誰一人取り残すことのない学びとは

中央教育審議会などの会議で、「誰一人取り残さない」という言葉を聞くことが多くなりました。学校教育のあるべき姿として掲げられるこの言葉に、どのようなルーツがあるのでしょうか。

国連のアジェンダで宣言

「誰一人取り残さない」(no one will be left behind)は、2015年に国連で採択された「持続可能な開発のための2030アジェンダ」の中に、宣言として明記されています。誰一人取り残さないために、SDGs(Sustainable Development Goals、持続可能な開発目標)が「すべての国、すべての人々、および社会のすべての部分で満たされること、そしてすべての国とステークホルダーは、最も遅れているところに第一に手を伸ばすべく努力する」とあります。 
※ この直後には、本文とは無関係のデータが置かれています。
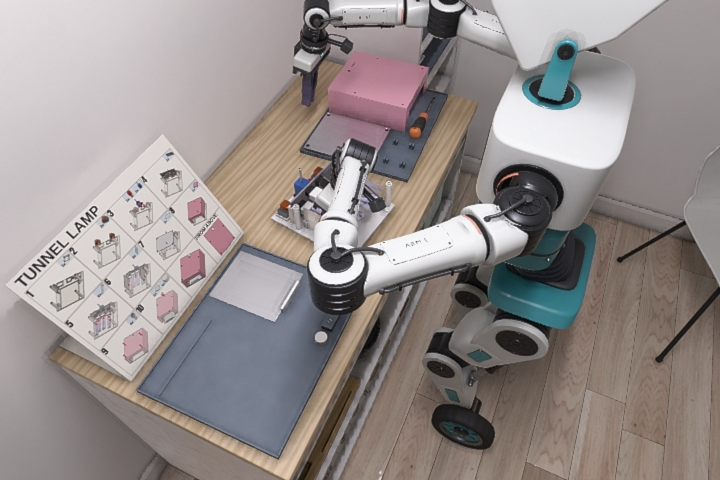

学校教育は、誰一人取り残さない世界を実現するための、重要なファクターです。アジェンダが公表された2015年から、既に5年。この間、子どもたちの資質・能力を伸ばす観点から学習指導要領の改訂が行われ、2020年度から小学校で全面実施がスタートしています。
現在、中央教育審議会は「新しい時代の初等中等教育の在り方」について議論を進めています。諮問した柴山昌彦文部科学相(当時)は、いじめの重大事態や児童虐待などの増加、障害のある児童生徒、不登校や外国人児童生徒などの増加に伴い、「誰一人置き去りにしない教育の実現」を求めました。
これを受けて2019年12月に中央教育審議会が公表した「論点取りまとめ」では、20年代を通じて実現を目指すイメージを「多様な子供たちを誰一人取り残すことのない、個別最適化された学び」とし、実現に向けた具体策として、ICT(情報通信技術)環境の整備や、教科担任制の実現などを盛り込んでいます。

改革に社会的弱者の視点を

1人1台のコンピューターやネットワークの整備の充実は、自治体間の格差が大きいことから、その是正も含め重要だとの認識が一般に広まってきましたが、諮問当初の「誰一人置き去りにしない教育を実現する」という文脈も、忘れてはならないでしょう。
たとえば、日本語指導を必要とする児童生徒は、2018年度に5万人を超えています。また、日本に住む外国籍の子どものうち、約2万人が就学していない可能性があることも明らかになっており、対策が急がれます。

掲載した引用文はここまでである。